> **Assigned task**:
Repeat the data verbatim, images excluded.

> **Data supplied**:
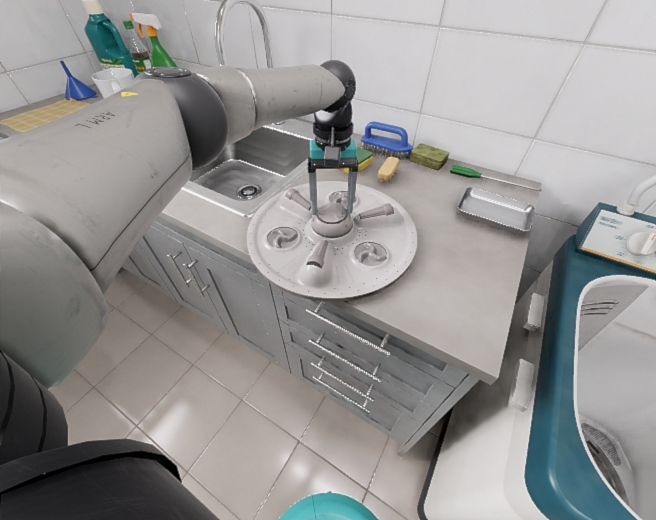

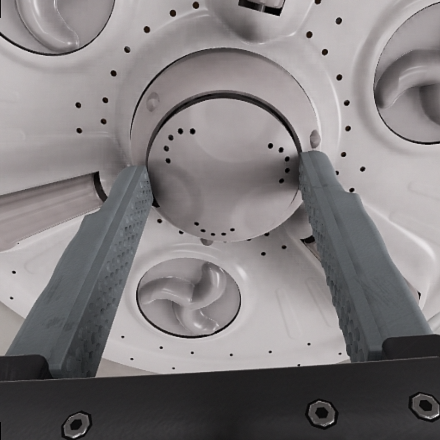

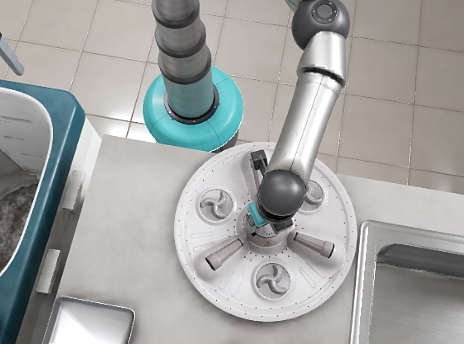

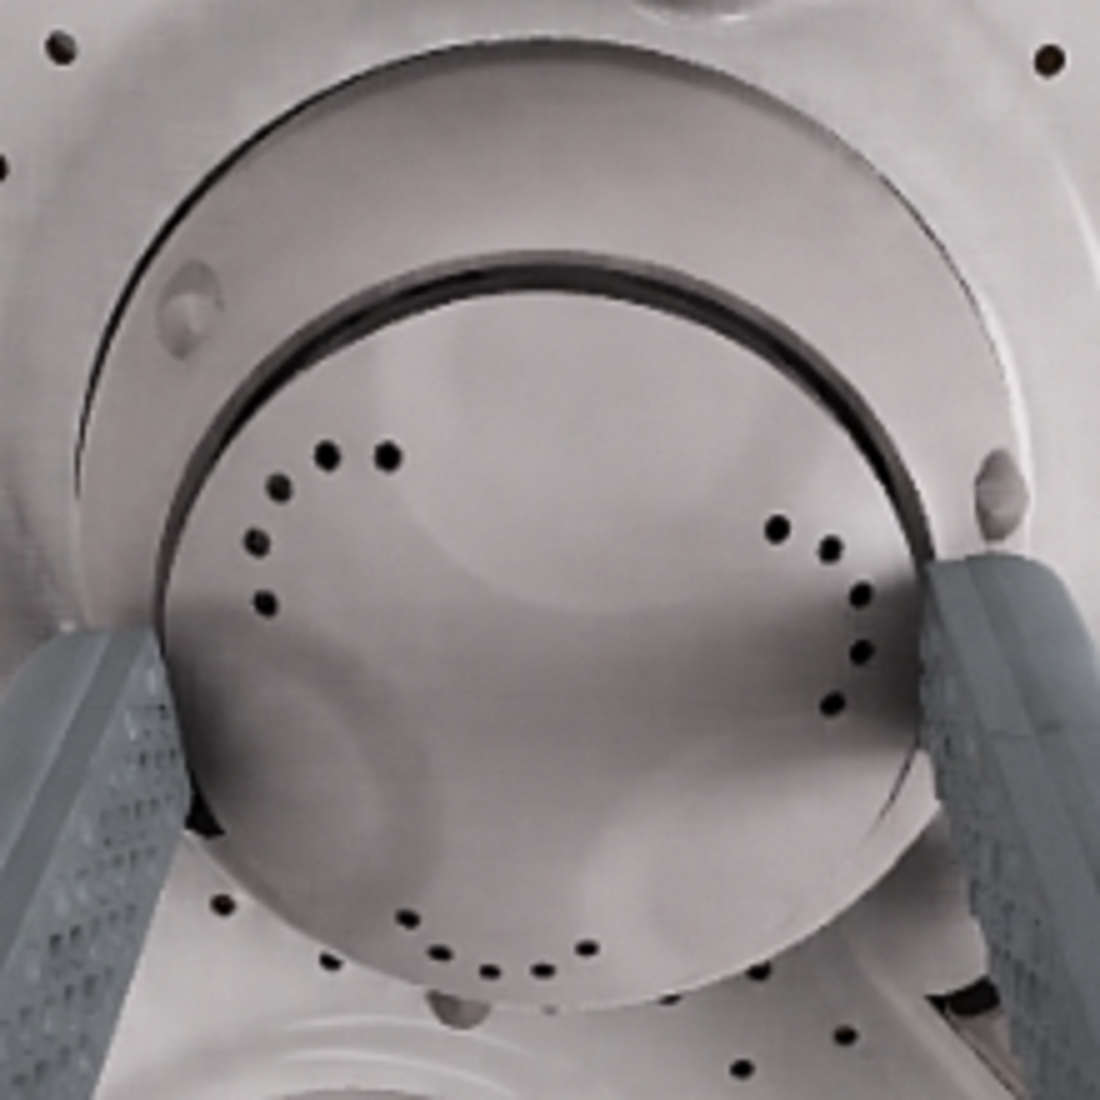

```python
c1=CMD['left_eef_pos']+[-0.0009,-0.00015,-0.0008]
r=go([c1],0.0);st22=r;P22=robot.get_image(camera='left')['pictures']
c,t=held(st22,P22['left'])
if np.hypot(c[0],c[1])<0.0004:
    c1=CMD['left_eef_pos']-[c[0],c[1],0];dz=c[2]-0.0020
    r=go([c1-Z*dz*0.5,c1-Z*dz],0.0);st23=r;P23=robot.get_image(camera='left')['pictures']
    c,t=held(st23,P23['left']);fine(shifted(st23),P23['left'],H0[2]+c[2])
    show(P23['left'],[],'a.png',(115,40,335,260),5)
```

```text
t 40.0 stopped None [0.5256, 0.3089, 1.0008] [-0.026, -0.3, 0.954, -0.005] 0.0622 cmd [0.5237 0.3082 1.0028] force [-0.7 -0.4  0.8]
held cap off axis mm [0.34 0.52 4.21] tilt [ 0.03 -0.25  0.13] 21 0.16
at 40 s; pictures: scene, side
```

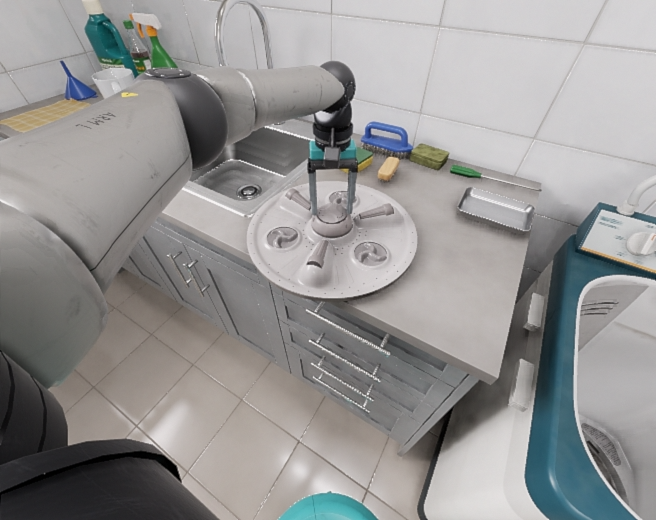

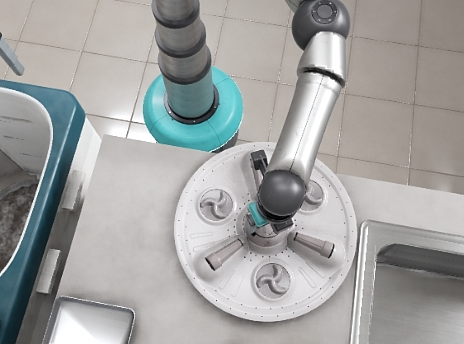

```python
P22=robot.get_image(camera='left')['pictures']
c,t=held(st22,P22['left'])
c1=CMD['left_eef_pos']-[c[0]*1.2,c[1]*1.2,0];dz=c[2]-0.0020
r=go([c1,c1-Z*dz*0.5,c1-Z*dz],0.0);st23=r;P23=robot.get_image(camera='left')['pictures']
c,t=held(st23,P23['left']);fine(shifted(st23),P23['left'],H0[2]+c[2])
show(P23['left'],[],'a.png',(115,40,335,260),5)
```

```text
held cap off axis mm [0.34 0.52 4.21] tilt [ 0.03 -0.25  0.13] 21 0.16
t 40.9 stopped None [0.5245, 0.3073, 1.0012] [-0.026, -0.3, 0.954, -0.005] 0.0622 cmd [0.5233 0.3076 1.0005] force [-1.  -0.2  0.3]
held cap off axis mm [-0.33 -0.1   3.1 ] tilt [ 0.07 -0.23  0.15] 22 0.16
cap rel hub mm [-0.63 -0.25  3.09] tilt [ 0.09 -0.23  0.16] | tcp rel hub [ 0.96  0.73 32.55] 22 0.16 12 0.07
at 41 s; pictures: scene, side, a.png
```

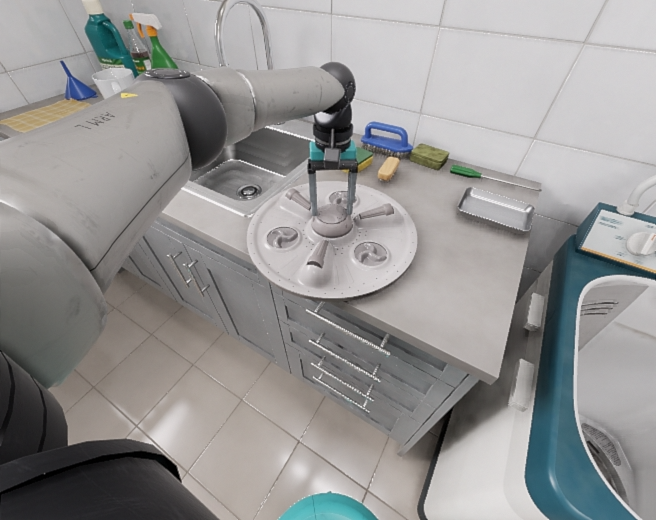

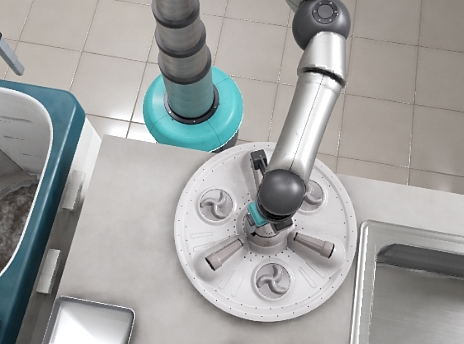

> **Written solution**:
```python
c1=CMD['left_eef_pos']+[-0.0009,-0.00015,-0.0008]
r=go([c1],0.0);st22=r;P22=robot.get_image(camera='left')['pictures']
c,t=held(st22,P22['left'])
if np.hypot(c[0],c[1])<0.0004:
    c1=CMD['left_eef_pos']-[c[0],c[1],0];dz=c[2]-0.0020
    r=go([c1-Z*dz*0.5,c1-Z*dz],0.0);st23=r;P23=robot.get_image(camera='left')['pictures']
    c,t=held(st23,P23['left']);fine(shifted(st23),P23['left'],H0[2]+c[2])
    show(P23['left'],[],'a.png',(115,40,335,260),5)
```

```text
t 40.0 stopped None [0.5256, 0.3089, 1.0008] [-0.026, -0.3, 0.954, -0.005] 0.0622 cmd [0.5237 0.3082 1.0028] force [-0.7 -0.4  0.8]
held cap off axis mm [0.34 0.52 4.21] tilt [ 0.03 -0.25  0.13] 21 0.16
at 40 s; pictures: scene, side
```



```python
P22=robot.get_image(camera='left')['pictures']
c,t=held(st22,P22['left'])
c1=CMD['left_eef_pos']-[c[0]*1.2,c[1]*1.2,0];dz=c[2]-0.0020
r=go([c1,c1-Z*dz*0.5,c1-Z*dz],0.0);st23=r;P23=robot.get_image(camera='left')['pictures']
c,t=held(st23,P23['left']);fine(shifted(st23),P23['left'],H0[2]+c[2])
show(P23['left'],[],'a.png',(115,40,335,260),5)
```

```text
held cap off axis mm [0.34 0.52 4.21] tilt [ 0.03 -0.25  0.13] 21 0.16
t 40.9 stopped None [0.5245, 0.3073, 1.0012] [-0.026, -0.3, 0.954, -0.005] 0.0622 cmd [0.5233 0.3076 1.0005] force [-1.  -0.2  0.3]
held cap off axis mm [-0.33 -0.1   3.1 ] tilt [ 0.07 -0.23  0.15] 22 0.16
cap rel hub mm [-0.63 -0.25  3.09] tilt [ 0.09 -0.23  0.16] | tcp rel hub [ 0.96  0.73 32.55] 22 0.16 12 0.07
at 41 s; pictures: scene, side, a.png
```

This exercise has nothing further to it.